Le gouvernement du Québec a-t-il pensé emboîter le pas de la Nouvelle-Écosse en interdisant la vente de l’eau embouteillée dans les édifices gouvernementaux et faire plutôt la promotion des services publics d’eau?

Nous aimerions avoir des réponses à ces questions avant de nous prononcer.

Nous approuvons le fait que le projet de règlement ne touche ni les municipalités, ni les institutions, ni les puits individuels. L’état continuera ainsi à assurer l’accès à l’eau aux simples citoyens sans coûts additionnels. Nous sommes aussi d’accord pour qu’un coût soit transféré aux entreprises qui puisent actuellement l’eau gratuitement au Québec, principalement celles qui ne font que la mettre dans des bouteilles pour la revendre.
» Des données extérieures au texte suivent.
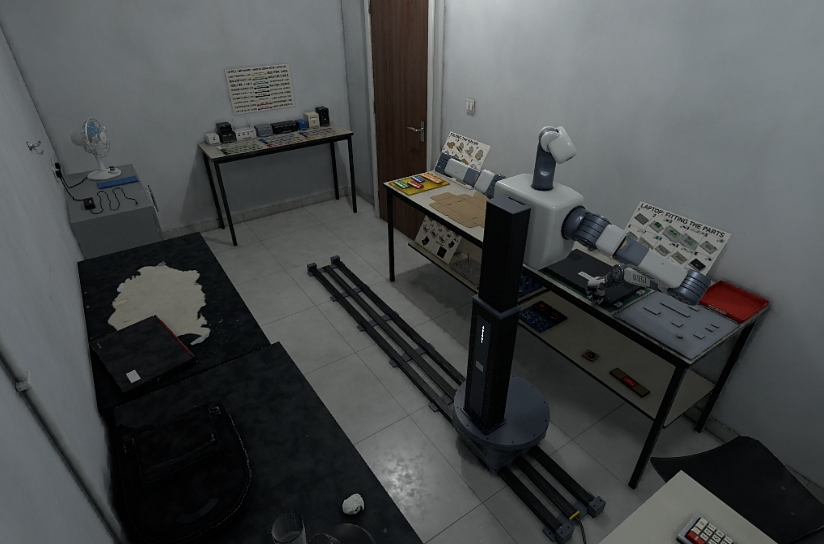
Nous tenons à ce que ce montant tienne compte des coûts sociaux réels de l’application de la mesure et des coûts des études et des inspections nécessaires à la conservation, à la restauration et à la distribution à la population du Québec d’une eau de qualité en quantité suffisante pour les besoins des humains, de la faune et de la flore.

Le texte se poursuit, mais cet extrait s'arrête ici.